Жизнь Василия заиграла яркими красками. Он вновь занимался любимым делом: писал, переписывал и снова писал.
Суть написанного никогда не интересовала Василия. Он воспринимал речь как набор звуков, с жаждой одержимого превращая их в чернильные знаки, которые складывались в слова и предложения. Его перо мягко, будто танцуя, двигалось по бумаге, оставляя строчку за строчкой. К большому сожалению Василия, редко удавалось заполнить страницу "дела" целиком. Но, когда это случалось, в этом законченном полотне текста можно было увидеть абсолютную гармонию, предполагающую характер и талант истинного творца. Здесь буквы словно жемчужины, соединенные невидимой нитью, образовывали целые ожерелья, разделенные яркими соцветиями аббревиатур и служебных сокращений.
Василий, разумеется, держал себя в руках. Он остерегался не только наиопаснейших росчерков, но и таких желанных хвостиков и прелестных наклонов восклицательных и вопросительных знаков. Лишь иногда в конце работы, чуть ослабляя тугой воротничок казенного текста, Василий, как награду, позволял себе это томное удовольствие вычурной буквы "Р" с ее неудержимым полетом тончайшего завитка и этих высокомерных парных "сс", своею остротой готовых пронзить само бытие.
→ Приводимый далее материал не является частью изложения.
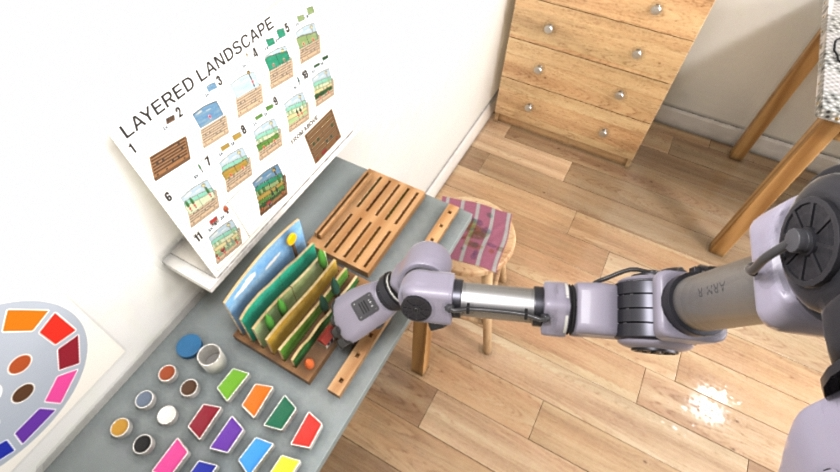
И, уже ставя точку последней оставшейся на пере частицей чернил (непременно последней!), Василий удовлетворенно осматривал свою работу. Впрочем, удовлетворение было неабсолютным. Ему как истинному каллиграфу было несколько досадно от присутствия на странице примесей казенных печатных форм. Особенно Василия печалило, что его, как всегда, необыкновенно выписанное "Расстрел" соседствует с безобразно-типографским "Приговор".